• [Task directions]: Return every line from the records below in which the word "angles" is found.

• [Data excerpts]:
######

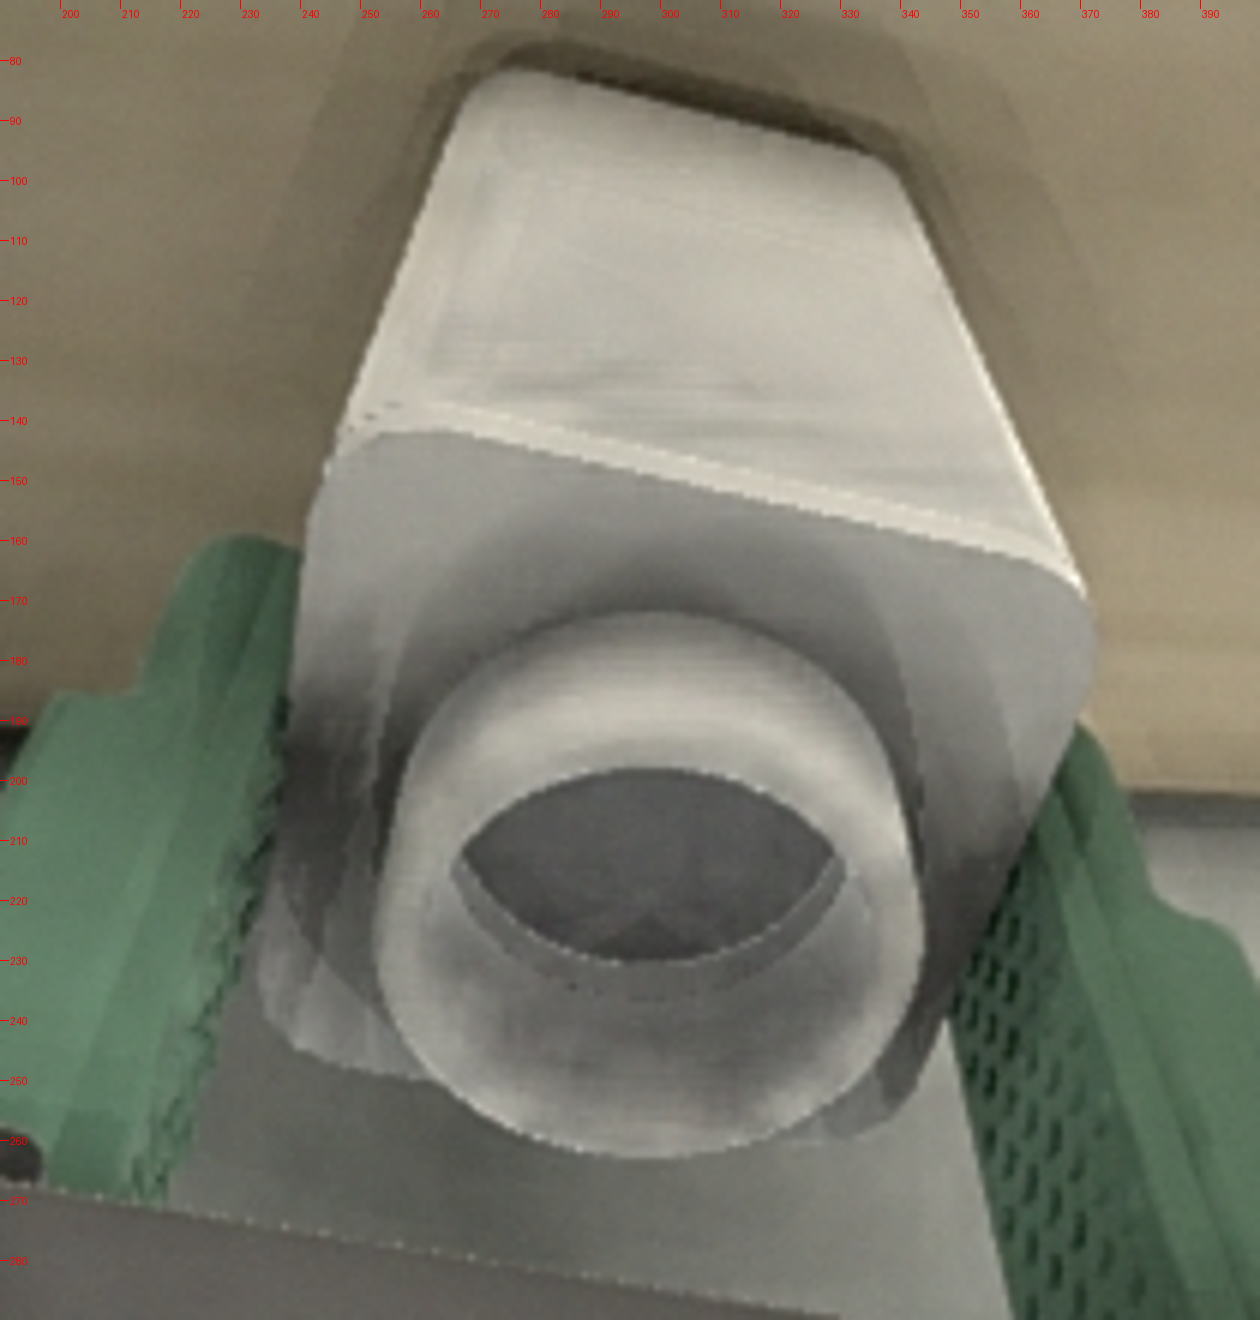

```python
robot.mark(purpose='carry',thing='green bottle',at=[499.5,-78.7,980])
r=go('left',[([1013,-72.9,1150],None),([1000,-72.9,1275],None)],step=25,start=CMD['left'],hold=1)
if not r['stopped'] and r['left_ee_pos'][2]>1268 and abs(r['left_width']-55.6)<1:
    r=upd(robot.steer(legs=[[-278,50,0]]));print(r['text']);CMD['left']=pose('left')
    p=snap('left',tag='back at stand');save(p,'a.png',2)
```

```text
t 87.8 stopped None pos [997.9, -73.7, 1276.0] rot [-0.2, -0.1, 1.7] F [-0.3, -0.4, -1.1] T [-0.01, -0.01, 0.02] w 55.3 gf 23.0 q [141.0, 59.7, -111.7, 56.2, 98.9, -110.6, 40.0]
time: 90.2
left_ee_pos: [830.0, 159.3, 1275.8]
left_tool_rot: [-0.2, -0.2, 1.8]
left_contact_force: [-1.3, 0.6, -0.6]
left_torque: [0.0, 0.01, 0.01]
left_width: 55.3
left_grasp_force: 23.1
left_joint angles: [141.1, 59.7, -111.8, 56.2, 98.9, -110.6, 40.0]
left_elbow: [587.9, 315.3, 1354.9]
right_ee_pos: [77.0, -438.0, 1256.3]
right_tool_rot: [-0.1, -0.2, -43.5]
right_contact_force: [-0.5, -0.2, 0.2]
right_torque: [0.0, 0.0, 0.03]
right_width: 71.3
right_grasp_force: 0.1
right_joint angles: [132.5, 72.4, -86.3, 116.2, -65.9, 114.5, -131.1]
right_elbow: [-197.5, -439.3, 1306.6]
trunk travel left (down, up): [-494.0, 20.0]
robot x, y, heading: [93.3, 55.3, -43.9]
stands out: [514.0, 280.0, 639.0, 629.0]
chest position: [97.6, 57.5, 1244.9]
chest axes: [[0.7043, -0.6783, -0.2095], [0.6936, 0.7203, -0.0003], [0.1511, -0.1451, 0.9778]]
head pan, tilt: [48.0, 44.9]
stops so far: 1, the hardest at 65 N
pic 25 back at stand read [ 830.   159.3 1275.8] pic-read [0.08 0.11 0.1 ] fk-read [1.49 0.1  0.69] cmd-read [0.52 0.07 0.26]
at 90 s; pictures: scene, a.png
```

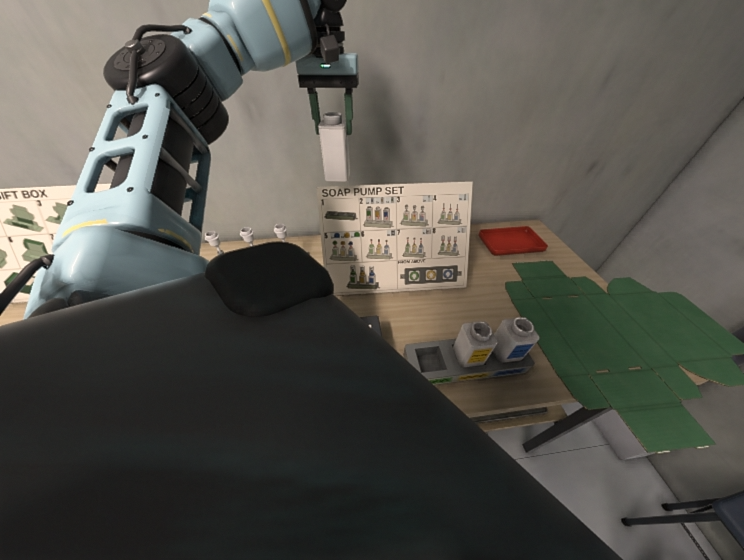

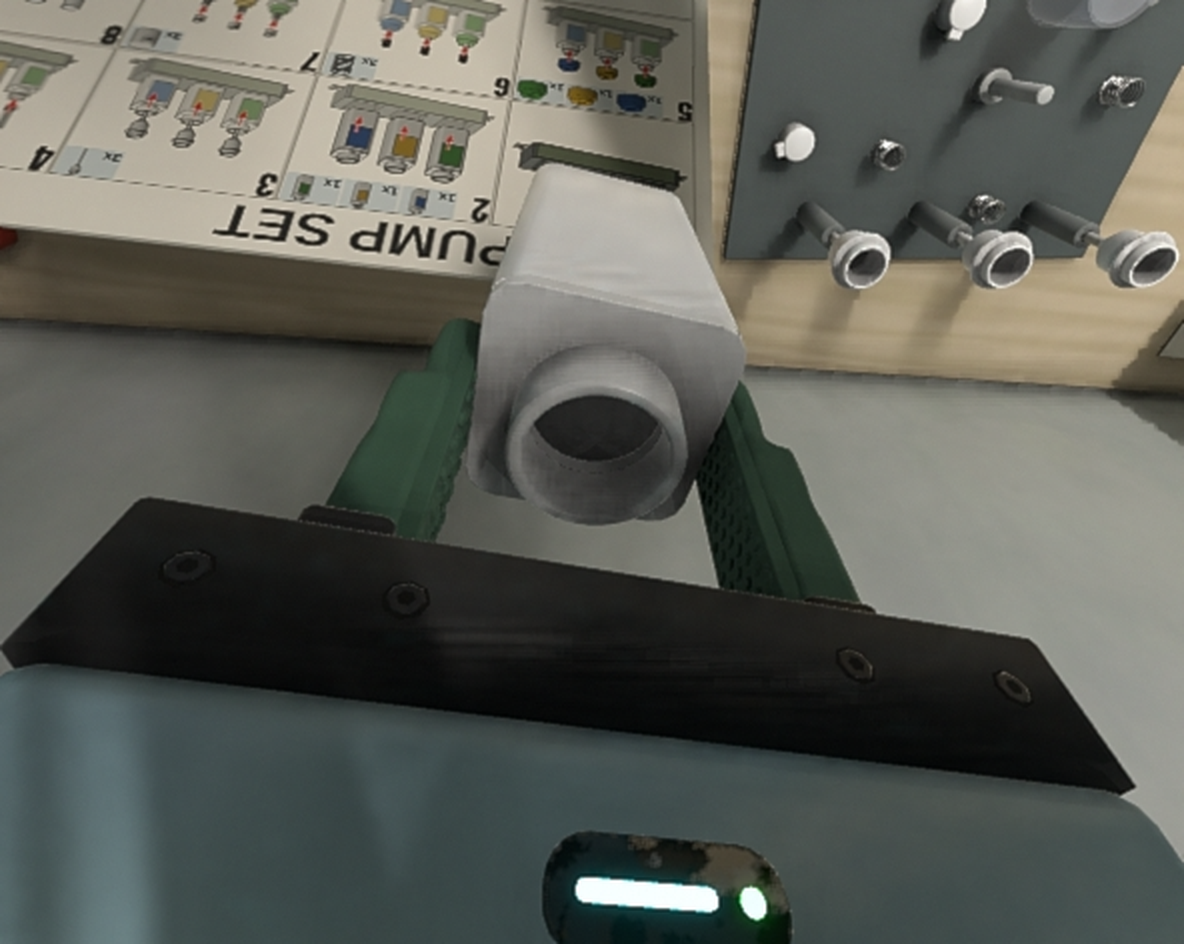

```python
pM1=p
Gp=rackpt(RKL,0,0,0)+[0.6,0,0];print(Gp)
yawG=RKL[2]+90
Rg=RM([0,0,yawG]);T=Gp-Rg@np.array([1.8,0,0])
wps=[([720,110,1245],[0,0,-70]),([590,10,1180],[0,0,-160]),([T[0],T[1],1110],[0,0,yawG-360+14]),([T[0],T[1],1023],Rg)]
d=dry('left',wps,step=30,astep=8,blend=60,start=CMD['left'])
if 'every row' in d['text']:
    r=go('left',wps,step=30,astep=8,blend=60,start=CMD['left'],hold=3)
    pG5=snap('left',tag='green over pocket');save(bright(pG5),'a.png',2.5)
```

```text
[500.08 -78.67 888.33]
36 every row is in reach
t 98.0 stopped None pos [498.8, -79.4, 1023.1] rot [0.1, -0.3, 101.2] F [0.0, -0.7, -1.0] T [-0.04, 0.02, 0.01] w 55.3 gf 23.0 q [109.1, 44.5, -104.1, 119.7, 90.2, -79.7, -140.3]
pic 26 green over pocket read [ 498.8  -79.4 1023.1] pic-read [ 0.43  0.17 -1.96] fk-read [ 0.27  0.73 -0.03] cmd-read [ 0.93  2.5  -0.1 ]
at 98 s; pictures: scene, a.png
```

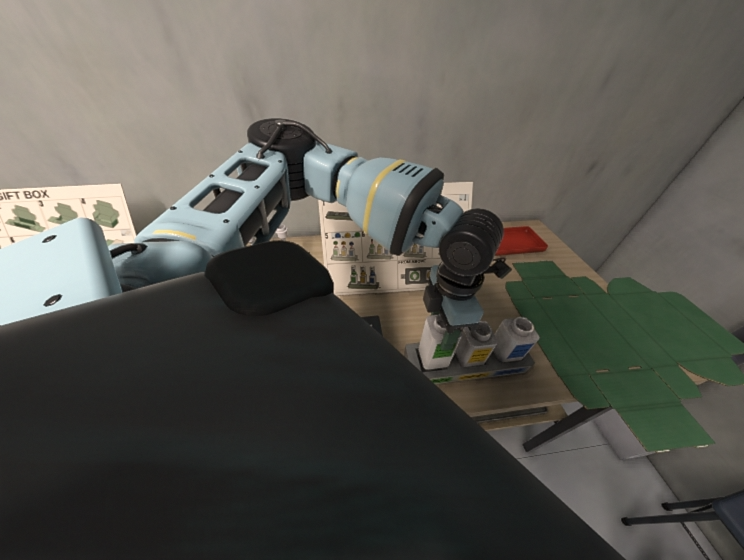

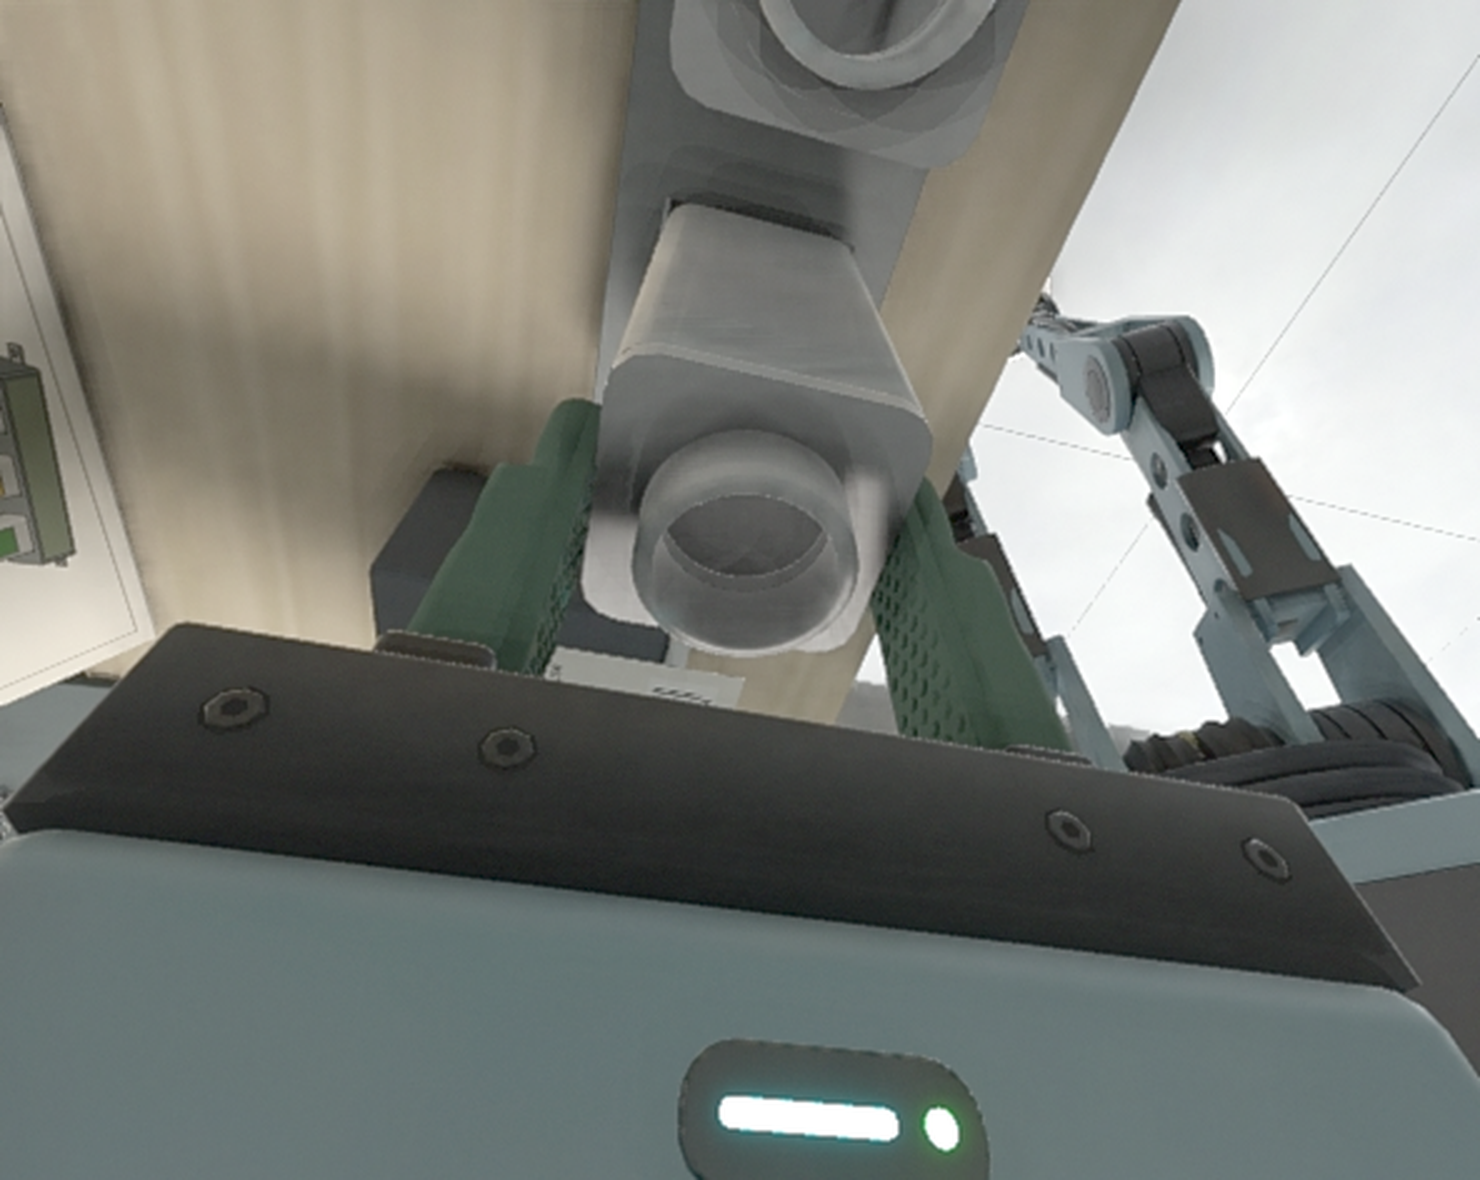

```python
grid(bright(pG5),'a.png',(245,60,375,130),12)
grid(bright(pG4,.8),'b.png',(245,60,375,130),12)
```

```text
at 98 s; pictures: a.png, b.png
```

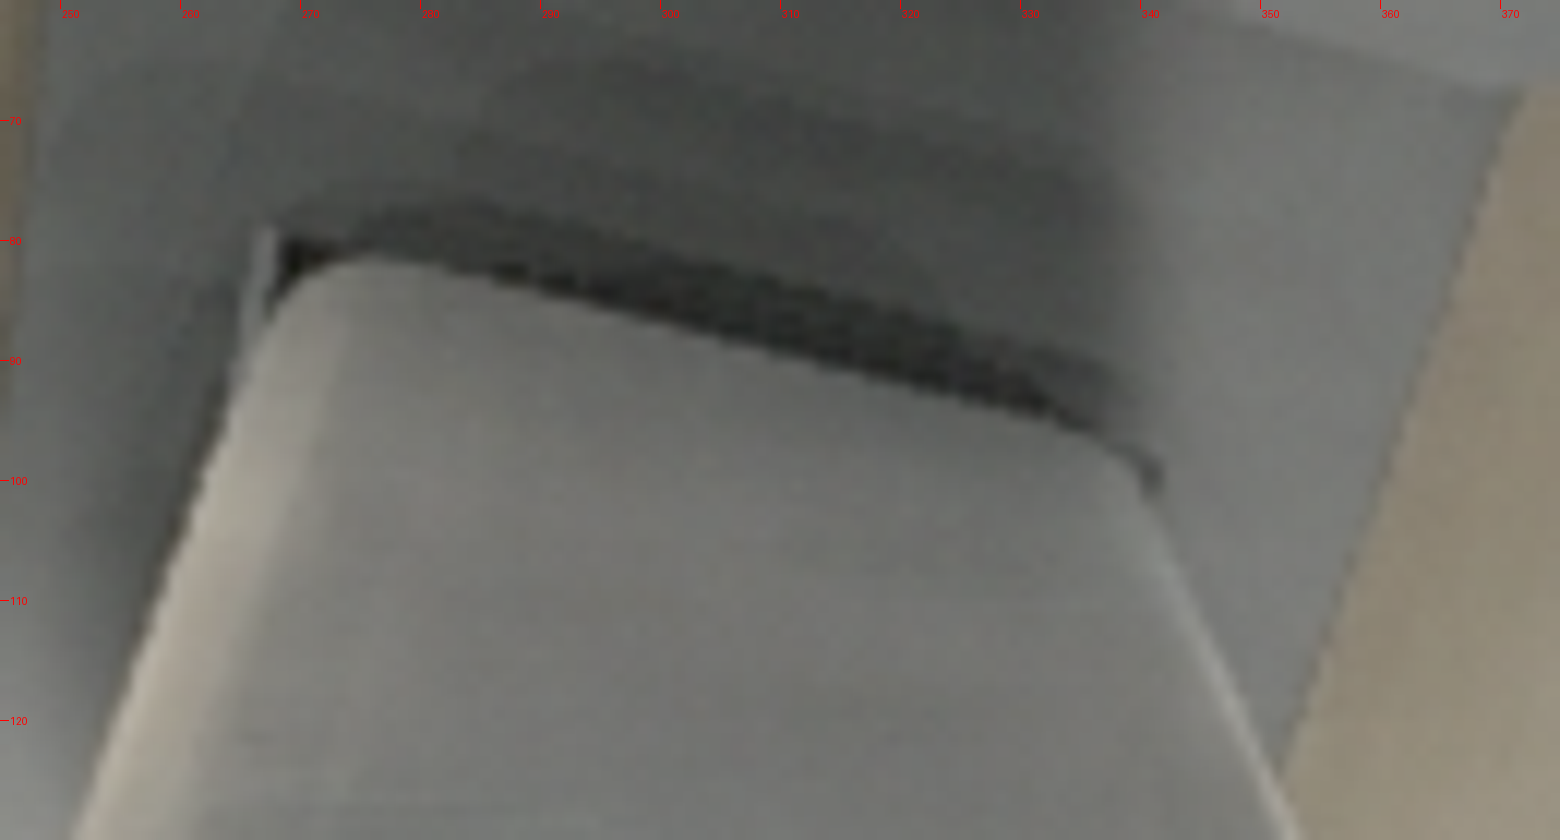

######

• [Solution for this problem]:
left_joint angles: [141.1, 59.7, -111.8, 56.2, 98.9, -110.6, 40.0]
right_joint angles: [132.5, 72.4, -86.3, 116.2, -65.9, 114.5, -131.1]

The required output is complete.